He writhed in agony and his sufferings can be imagined when it is said that several blood vessels burst during the contortions of his body. When he fell from the stake he was kicked back and the flames renewed. Then it was that the flames consumed his body and in a few minutes only a few bones and a small part of the body was all that was left of Sam Hose.
One of the most sickening sights of the day was the eagerness with which the people grabbed after souvenirs, and they almost fought over the ashes of the dead criminal. Large pieces of his flesh were carried away, and persons were seen walking through the streets carrying bones in their hands.
When all the larger bones, together with the flesh, had been carried away by the early comers, others scraped in the ashes, and for a great length of time a crowd was about the place scraping in the ashes.
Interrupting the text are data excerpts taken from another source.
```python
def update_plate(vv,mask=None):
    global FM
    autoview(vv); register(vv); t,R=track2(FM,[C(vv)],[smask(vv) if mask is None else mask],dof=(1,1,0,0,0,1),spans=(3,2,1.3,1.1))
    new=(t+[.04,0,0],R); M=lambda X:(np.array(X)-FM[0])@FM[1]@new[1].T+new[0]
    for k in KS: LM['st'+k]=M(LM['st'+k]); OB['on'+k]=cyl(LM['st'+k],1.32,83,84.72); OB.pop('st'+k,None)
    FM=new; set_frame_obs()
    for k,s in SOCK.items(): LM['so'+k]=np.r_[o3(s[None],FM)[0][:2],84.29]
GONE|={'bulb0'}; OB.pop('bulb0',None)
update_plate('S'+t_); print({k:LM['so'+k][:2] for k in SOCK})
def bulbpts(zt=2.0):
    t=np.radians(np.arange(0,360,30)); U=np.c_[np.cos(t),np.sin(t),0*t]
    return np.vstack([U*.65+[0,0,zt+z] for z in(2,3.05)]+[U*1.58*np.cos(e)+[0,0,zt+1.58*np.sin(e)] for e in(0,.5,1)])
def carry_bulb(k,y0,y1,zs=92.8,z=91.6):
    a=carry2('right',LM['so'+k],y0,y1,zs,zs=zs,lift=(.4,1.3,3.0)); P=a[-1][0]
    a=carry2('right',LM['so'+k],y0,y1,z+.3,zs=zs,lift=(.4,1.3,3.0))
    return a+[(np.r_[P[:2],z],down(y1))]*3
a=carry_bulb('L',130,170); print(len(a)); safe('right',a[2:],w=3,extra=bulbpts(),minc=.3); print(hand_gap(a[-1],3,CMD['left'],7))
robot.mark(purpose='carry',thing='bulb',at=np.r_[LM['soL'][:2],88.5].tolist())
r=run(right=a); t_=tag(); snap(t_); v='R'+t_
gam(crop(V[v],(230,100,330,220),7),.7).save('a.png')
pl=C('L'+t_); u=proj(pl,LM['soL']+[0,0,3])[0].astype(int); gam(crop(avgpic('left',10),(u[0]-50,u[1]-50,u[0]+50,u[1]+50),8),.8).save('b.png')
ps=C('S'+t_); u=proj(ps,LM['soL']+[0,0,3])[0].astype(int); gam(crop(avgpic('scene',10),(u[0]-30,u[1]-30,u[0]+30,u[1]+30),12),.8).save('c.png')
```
Not even the stake to which the Negro was tied when burned was left, but it was promptly chopped down and carried away as the largest souvenir of the burning.
CHAPTER III.
ELIJAH STRICKLAND, A COLORED PREACHER, LYNCHED.
Sunday night, April 23d, a mob seized a well-known colored preacher, Elijah Strickland, and, after savage torture, slowly strangled him to death. The following account of the lynching is taken from the Atlanta Constitution:
Palmetto, Ga., April 24.—(Special.)—The body of Lige Strickland, the negro who was implicated in the Cranford murder by Sam Hose, was found this morning swinging to the limb of a persimmon tree within a mile and a quarter of this place, as told in the Constitution extra yesterday. Before death was allowed to end the sufferings of the Negro, his ears were cut off and the small finger of his left hand was severed at the second joint. One of these trophies was in Palmetto to-day.
On the chest of the Negro was a scrap of blood-stained paper, attached with an ordinary pin. On one side this paper contained the following:
“N. Y. Journal. We must protect our Ladies. 23—99.”
The other side of the paper contained a warning to the Negroes of the neighborhood. It read as follows:
“Beware all darkies. You will be treated the same way.”